Home FAQ Un caso Peppermint anche nel regno di sua maestà..
Un caso Peppermint anche nel regno di sua maestà.. PDF Stampa E-mail
Legalite' - Legalite'
Scritto da G. Carlone   
Domenica 14 Settembre 2008 13:39

Ok, inauguriamo la 'sezione legale': cercherò di tenervi al corrente di ciò che riguarda l'ambito legale in materia informatica (dato che è quello di cui mi sto occupando ultimamente).

Notizia di un paio di settimane fa..

In data 21 agosto 2008 si leggeva sul Correre della Sera, o anche su Repubblica, della battaglia intrapresa da 5 famose software house di videogiochi contro il p2p illegale.

 

Bene, Topware, Atari, Reality Pump, Techland e Codemasters (son nomi grossi eh...mica robetta) si sono coalizzate, affidandosi ad uno studio legale londinese, Davenport Lyons, per perseguire 25.000 “sospetti” pirati: si stima che, solo in Inghilterra, ci siano 6 milioni le persone che abitualmente scaricano illegalmente giochi usando il p2p.

Hanno intimato a 25 mila famiglie britanniche di pagare immediatamente 300 sterline, altrimenti le trascineranno in tribunale e chiederanno un ancor più costoso risarcimento.

L'azione legale, rivela il Times di Londra in prima pagina, è stata affidata allo studio di avvocati Davenport Lyons. E lo scorso week-end è stata colpita la prima persona: Isabela Barwinska, disoccupata, madre di due bambini, è stato chiesto il pagamento di 16 mila sterline per aver scaricato illegalmente il videogame "Dream Pinball" creato dalla Topware. I legali delle cinque compagnie hanno chiesto all'Alta corte britannica di intimare ai provider dei servizi Internet di fornire i nomi e gli indirizzi di 25 mila persone sospettate di aver scaricato illegalmente i videogiochi. Intanto, hanno già ottenuto altri 5 mila indirizzi di pirati dopo aver provveduto a fornire le prove del "furto".

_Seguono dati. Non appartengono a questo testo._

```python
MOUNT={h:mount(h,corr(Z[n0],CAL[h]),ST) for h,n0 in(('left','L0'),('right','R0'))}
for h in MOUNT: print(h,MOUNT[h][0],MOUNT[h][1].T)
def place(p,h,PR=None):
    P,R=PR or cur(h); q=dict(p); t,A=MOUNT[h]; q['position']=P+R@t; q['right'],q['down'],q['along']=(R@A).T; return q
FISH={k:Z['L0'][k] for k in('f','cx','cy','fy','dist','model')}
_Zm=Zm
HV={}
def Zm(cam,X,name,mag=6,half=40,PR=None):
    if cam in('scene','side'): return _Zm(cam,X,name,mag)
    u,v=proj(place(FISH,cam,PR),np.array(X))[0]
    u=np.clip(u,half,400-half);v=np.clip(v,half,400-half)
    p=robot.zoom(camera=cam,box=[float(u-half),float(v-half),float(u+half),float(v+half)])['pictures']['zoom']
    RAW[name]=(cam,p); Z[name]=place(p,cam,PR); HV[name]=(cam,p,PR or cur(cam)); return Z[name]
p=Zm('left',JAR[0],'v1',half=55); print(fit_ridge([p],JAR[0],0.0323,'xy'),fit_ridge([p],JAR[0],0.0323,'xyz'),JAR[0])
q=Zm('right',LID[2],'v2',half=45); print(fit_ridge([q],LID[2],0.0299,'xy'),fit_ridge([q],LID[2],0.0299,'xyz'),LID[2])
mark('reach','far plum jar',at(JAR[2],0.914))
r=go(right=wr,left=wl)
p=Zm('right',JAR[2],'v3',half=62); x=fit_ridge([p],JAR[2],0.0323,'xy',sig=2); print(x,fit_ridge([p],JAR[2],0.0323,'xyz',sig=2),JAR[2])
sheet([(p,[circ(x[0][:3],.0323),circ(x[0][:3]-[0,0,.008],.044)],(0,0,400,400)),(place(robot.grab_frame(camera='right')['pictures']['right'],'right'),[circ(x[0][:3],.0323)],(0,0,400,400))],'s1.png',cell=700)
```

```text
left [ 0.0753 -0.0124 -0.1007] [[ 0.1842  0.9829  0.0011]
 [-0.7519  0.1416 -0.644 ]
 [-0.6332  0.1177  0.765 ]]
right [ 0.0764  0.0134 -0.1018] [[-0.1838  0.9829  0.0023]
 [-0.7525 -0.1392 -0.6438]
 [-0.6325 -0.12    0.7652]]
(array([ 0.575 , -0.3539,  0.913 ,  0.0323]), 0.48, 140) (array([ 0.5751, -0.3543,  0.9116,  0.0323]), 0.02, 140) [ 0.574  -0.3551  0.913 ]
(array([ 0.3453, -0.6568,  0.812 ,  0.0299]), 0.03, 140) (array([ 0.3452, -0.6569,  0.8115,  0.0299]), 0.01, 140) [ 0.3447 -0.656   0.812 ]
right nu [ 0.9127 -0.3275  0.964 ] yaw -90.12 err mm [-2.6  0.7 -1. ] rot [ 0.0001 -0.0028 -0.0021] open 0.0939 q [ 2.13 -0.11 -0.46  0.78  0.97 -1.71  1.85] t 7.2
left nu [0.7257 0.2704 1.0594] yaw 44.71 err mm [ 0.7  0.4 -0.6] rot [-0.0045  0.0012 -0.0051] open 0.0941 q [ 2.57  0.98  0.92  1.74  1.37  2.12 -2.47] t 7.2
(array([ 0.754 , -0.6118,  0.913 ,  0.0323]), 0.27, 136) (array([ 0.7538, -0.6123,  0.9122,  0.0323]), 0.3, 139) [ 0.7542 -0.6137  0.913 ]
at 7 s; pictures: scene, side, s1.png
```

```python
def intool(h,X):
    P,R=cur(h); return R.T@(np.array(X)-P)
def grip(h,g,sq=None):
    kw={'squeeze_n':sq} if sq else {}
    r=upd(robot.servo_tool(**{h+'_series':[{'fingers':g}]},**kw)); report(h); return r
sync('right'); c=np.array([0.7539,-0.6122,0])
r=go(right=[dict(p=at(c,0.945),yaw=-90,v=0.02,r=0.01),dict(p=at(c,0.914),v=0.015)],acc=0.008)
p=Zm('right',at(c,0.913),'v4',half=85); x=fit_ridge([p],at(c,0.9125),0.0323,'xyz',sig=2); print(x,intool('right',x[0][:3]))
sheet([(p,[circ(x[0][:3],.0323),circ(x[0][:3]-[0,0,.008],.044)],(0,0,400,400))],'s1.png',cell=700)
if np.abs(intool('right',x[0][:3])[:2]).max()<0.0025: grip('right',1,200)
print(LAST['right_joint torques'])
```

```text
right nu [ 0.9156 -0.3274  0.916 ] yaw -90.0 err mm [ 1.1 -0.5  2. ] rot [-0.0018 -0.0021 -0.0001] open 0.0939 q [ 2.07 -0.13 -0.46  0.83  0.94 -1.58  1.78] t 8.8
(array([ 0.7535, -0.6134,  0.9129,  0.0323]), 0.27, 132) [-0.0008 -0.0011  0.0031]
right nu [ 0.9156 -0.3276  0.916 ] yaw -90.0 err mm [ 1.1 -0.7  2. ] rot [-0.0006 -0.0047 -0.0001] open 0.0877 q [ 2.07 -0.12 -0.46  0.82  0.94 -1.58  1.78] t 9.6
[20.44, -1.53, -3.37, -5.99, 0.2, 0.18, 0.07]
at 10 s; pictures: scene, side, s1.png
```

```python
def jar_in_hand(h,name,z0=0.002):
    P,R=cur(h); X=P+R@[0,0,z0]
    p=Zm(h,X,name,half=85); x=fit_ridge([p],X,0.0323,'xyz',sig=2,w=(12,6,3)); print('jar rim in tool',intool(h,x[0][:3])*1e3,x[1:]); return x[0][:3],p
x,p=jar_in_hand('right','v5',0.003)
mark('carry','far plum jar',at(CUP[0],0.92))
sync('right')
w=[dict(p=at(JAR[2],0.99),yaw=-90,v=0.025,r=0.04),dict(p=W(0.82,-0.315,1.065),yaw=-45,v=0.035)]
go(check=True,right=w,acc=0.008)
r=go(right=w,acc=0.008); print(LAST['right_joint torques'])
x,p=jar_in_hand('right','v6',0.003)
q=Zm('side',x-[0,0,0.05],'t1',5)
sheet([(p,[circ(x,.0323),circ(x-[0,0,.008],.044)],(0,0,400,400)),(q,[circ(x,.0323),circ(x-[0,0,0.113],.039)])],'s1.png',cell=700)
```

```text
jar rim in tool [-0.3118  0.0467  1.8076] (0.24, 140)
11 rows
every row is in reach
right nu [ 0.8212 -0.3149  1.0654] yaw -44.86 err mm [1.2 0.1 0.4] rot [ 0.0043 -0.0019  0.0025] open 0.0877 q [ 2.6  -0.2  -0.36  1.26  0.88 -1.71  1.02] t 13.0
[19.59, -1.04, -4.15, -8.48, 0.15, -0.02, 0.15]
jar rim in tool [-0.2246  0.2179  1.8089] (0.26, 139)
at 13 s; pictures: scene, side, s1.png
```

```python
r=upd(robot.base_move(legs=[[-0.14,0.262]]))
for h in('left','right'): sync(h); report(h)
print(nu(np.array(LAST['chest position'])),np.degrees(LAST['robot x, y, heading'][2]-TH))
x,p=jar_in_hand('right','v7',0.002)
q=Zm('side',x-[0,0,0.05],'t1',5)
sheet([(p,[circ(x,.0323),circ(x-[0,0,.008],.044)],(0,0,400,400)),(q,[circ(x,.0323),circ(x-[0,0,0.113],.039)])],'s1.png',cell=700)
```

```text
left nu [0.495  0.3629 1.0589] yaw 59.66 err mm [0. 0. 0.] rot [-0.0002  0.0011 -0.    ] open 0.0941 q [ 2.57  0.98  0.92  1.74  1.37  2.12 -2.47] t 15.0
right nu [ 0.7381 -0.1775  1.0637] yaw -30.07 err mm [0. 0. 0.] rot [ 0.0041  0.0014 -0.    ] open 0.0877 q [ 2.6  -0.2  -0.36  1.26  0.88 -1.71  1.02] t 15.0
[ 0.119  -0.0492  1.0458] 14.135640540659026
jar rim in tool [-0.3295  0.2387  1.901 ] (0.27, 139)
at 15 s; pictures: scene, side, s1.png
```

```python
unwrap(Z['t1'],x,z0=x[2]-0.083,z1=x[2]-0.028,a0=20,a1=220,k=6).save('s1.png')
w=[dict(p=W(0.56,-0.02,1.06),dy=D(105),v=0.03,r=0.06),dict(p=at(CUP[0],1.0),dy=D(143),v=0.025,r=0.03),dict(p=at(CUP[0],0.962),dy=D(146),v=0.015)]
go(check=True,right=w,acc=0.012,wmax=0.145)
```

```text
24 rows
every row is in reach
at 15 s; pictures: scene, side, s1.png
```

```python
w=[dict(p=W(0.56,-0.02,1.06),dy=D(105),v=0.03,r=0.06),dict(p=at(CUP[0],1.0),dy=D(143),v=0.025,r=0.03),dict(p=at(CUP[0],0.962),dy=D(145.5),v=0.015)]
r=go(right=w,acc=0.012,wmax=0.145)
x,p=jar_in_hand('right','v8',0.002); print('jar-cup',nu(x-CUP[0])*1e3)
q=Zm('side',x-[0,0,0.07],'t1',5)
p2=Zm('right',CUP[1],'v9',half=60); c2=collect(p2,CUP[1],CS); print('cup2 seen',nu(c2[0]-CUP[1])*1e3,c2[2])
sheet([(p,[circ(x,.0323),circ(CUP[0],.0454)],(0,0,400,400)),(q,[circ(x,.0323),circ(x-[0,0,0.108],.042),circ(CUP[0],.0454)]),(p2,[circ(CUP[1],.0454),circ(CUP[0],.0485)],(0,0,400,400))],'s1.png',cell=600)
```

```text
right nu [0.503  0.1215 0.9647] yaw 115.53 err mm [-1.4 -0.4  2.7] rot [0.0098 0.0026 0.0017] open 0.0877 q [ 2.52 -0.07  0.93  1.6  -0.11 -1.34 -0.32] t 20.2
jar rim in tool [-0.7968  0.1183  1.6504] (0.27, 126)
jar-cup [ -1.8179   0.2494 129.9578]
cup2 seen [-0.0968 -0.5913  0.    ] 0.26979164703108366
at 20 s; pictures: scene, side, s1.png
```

Non v’è chi non veda che la cosa è del tutto analoga a quella che, l’anno scorso, ha riempito le cronache nostrane. Che, dopo una manciata di provvedimenti favorevoli a Peppermint (e Techland), ha preso la strada opposta, con alcuni rigetti. E, addirittura, è giunta la censura del Garante.
Le leggi inglesi (in tema di diritto d’autore e privacy) discendono dalle stesse direttive poste alla base delle nostre regole. Così, ci si dovrebbe aspettare il medesimo esito. Vedremo.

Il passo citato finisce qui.